A Fishing Paradise Rises from the Remnants of Louisiana’s Barrier Islands

How oil spill fines are helping to restore beaches and marshes that serve as critical defense against storm surge and enhance coastal fisheries

Louisiana’s barrier islands are an integral part of the state’s rich coastal fishing, culture, ecology, and economy. Eighteen barrier islands stretch from the Chandeleur Island chain east of the Mississippi River to Raccoon Island nearly 200 miles away in Terrebonne Parish. This includes Grand Isle, the state’s only inhabited barrier island and one of America’s top recreational fishing destinations.

Along with headland beaches like the Caminada and Pass Chaland Headland—where the marsh extends into but is not surrounded by water—Louisiana’s barrier islands are the first line of defense against winds and waves from the Gulf of Mexico. They provide protection to sensitive wetlands surrounding coastal lakes and bays, as well as the communities perched on what little high ground exists in the Mississippi River’s rapidly shrinking delta.

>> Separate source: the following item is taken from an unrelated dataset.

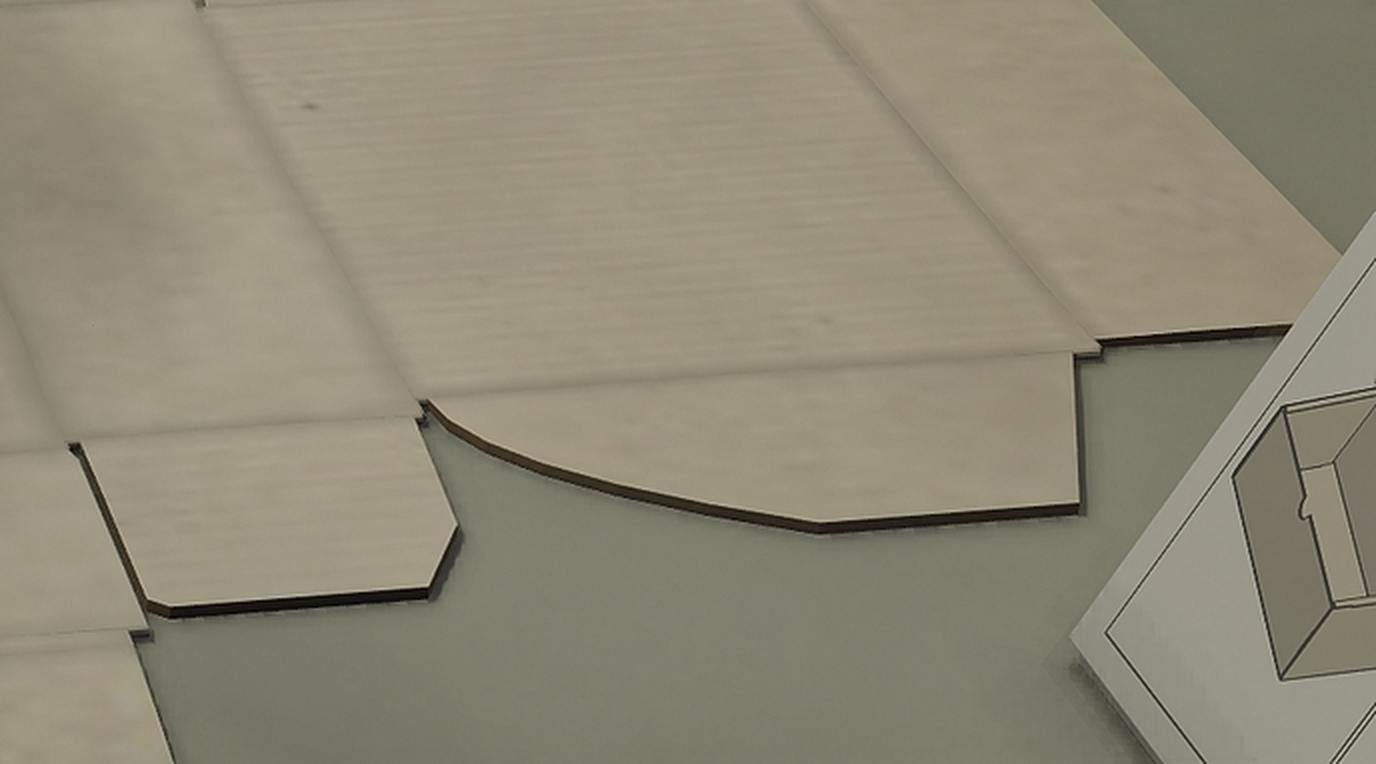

The islands are incredible places to fish and offer unique nesting and resting spots for hundreds of species of resident and migrating birds. From spring to fall, barrier island surf teems with speckled trout that have been drawn out of the interior wetlands to the Gulf to spawn or chase migrating shrimp and schools of menhaden and mullet.

Late-summer and fall also bring huge schools of breeding-size 12- to 50-pound redfish into the passes and surf zones, where they spawn and fatten up on blue crabs that gather in large masses along barrier island beaches to lay eggs. When Gulf-side surf is roughened by summer’s southerly winds, the marshy backsides of the islands offer protection, and often better fishing, to anglers.

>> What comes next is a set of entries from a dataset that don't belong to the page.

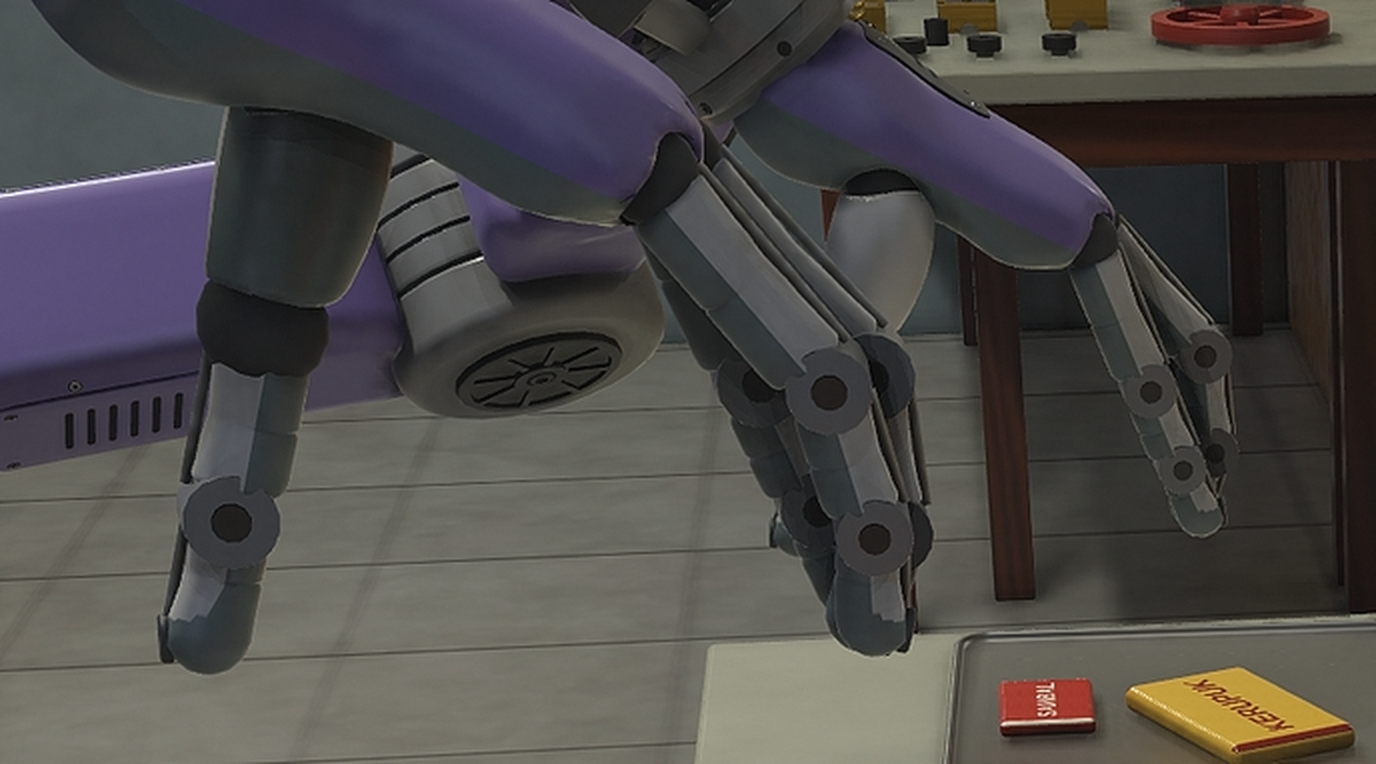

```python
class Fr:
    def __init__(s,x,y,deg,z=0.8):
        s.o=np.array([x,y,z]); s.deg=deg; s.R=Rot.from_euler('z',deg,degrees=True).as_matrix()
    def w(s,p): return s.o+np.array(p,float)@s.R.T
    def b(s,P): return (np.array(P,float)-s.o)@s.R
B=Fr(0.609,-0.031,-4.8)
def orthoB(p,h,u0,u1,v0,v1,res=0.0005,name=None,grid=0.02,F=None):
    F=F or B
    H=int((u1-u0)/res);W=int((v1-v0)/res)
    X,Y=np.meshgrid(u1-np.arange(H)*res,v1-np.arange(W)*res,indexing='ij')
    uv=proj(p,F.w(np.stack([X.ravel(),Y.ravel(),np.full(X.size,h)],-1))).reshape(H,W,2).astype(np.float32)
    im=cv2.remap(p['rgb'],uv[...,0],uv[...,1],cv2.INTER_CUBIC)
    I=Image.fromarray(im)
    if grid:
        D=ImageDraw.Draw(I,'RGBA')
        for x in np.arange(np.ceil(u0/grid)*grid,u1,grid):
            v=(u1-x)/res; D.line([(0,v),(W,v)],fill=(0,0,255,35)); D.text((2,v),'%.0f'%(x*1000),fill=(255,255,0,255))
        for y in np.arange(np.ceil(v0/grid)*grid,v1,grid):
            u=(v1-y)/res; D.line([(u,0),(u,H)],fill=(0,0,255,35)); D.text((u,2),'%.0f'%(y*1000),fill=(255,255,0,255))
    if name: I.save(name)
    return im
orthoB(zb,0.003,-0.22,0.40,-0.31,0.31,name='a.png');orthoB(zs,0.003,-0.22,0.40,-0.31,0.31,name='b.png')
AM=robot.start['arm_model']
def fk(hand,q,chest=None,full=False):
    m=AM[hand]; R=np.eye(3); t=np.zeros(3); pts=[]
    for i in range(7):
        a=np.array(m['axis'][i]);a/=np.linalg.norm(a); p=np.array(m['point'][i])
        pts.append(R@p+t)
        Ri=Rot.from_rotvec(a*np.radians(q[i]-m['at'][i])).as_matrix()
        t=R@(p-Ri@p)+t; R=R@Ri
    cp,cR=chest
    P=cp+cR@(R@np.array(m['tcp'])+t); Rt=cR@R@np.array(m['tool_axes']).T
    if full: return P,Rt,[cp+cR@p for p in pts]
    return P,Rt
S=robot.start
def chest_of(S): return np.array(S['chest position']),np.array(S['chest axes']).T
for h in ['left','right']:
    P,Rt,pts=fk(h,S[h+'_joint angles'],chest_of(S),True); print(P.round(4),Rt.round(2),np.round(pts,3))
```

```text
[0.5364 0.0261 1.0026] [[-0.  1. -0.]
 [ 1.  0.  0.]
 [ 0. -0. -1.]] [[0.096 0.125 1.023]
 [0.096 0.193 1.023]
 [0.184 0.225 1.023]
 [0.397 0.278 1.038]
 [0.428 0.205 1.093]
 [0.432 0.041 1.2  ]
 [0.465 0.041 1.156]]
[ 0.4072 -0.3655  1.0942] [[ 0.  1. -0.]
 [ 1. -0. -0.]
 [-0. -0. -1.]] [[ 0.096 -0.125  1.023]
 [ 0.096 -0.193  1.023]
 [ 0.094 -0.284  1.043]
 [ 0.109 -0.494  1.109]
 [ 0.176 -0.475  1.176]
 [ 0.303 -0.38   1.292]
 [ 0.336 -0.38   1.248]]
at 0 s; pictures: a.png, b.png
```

Unfortunately, Louisiana’s barrier islands have been ravaged by the same forces of subsidence, erosion, and sediment starvation that have claimed 2,000 square miles of coastal wetlands in the last century. Restoring the state’s barrier islands is a key part of the overall effort by Louisiana to restore and protect its coast.

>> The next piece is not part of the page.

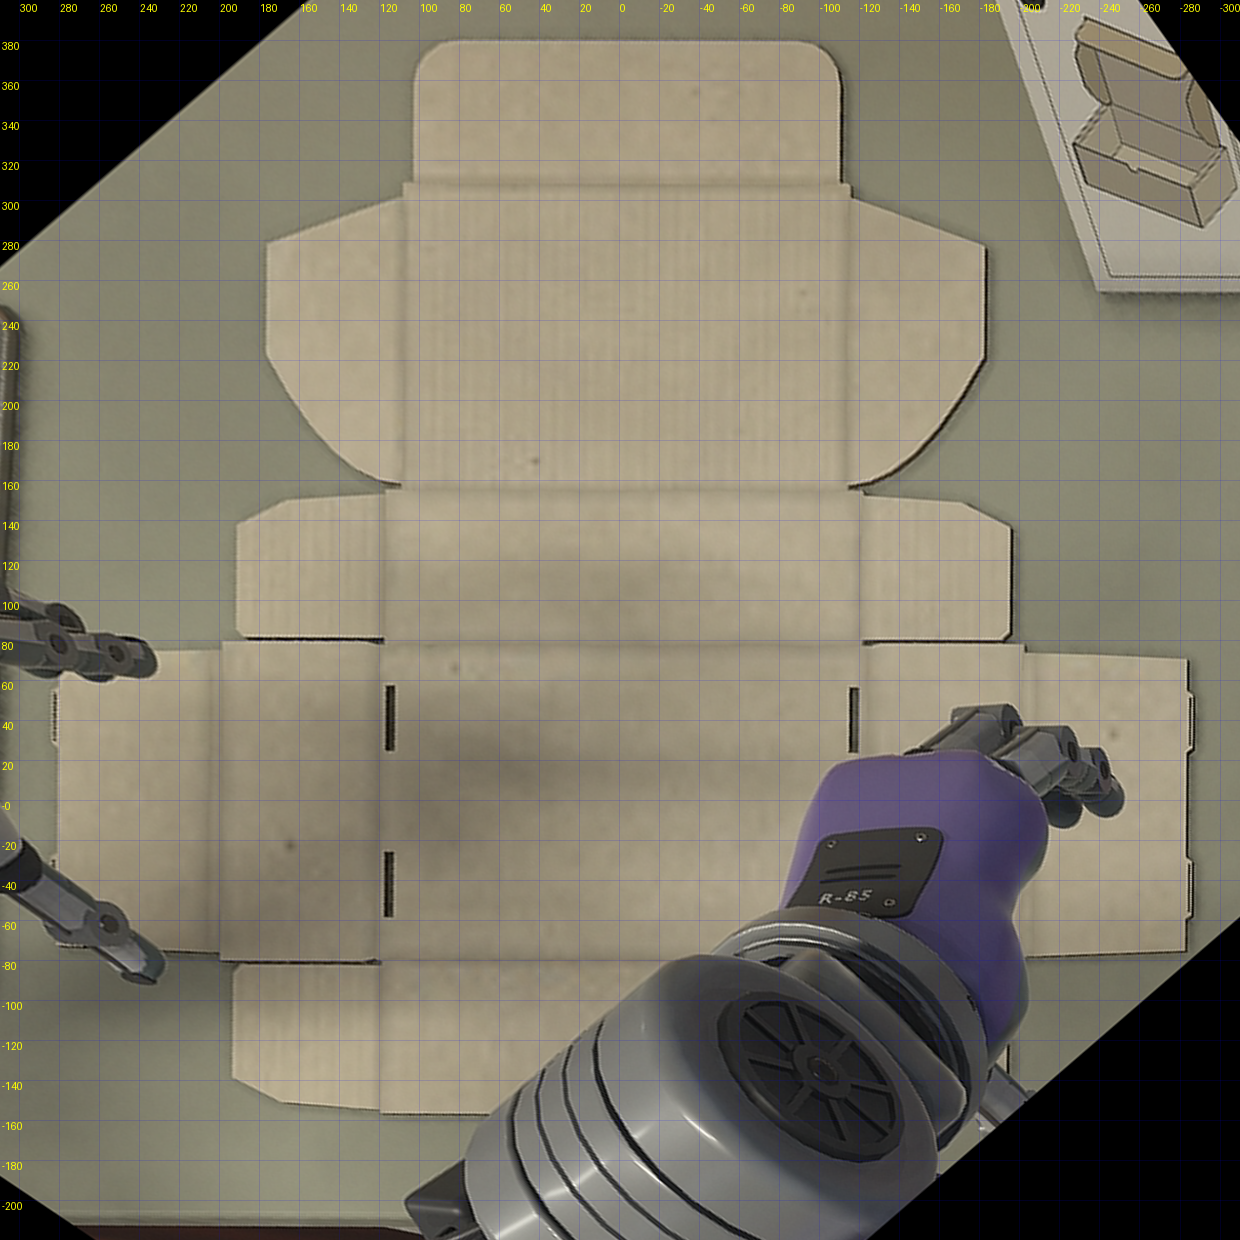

The Tale of Whiskey Island

Louisiana’s Coastal Protection and Restoration Authority has invested nearly $500 million in rebuilding more than 60 miles of beaches and barrier islands since 2007. They have also overseen construction of hundreds of acres of back-barrier marshes designed to enhance fisheries habitat and help retain the sand that has been pumped ashore by dredges to rebuild beaches and dunes.

Arguably, the most ambitious of these efforts is the recently completed restoration of Whiskey Island in Terrebonne Parish. For more than a year, sand was pumped to the island by a dredge from an ancient, sunken sand deposit 10 miles southwest of the island called Ship Shoal. Gradually built up by the Mississippi River about 7,000 years ago, Ship Shoal has proven to be the ideal source of material for two largescale beach restoration efforts and will be tapped again for at least two more barrier island restorations in the next decade.

The $117-million project to restore 1,000 acres of beaches and dunes at Whiskey Island—and establish another 160 acres of marsh platform behind the dunes to complement a 2009 project on 300 acres of marsh—was funded entirely with fines paid by BP and the other companies responsible for the 2010 Deepwater Horizon oil disaster. Nearly $20 billion in fines will be paid by BP alone over the next 15 years, and much of it will be used to address damage to fish and wildlife habitat.

Anglers are particularly fortunate that Whiskey Island’s beaches and marshes, coated and stained by oil eight years ago, have been renewed. The effort has helped to sustain and even enhance Terrebonne’s rich recreational and commercial fisheries and give coastal birds, like brown pelicans, which were hit hard by the spill, a place to nest and feed for at least two more decades.

Nearly $20 billion in fines will be paid by BP alone over the next 15 years, and much of it will be used to address damage to fish and wildlife habitat.
More Funding Equals More Savings

The project also demonstrates the broader scale of Louisiana’s coastal restoration efforts now that oil spill dollars have become available. Past barrier-island restoration efforts were pieced together over a decade or more. But with oil spill penalties committed by Louisiana and federal resource agencies like NOAA and the U.S. Fish and Wildlife Service, larger, more comprehensive projects can be built all at once, which ultimately saves money and makes for a more resilient and productive island.

Here’s why: We used to have to wait for $20 to $50 million in funding to restore 200 to 400 acres of marsh or beach at a time, then agencies would have to come back in five years or so with another chunk of money to build the next section. Now that money is available to complete an $80- to $100-million barrier island restoration all at once, millions aren’t wasted on mobilizing and demobilizing equipment and manpower at the beginning and end of multiple projects.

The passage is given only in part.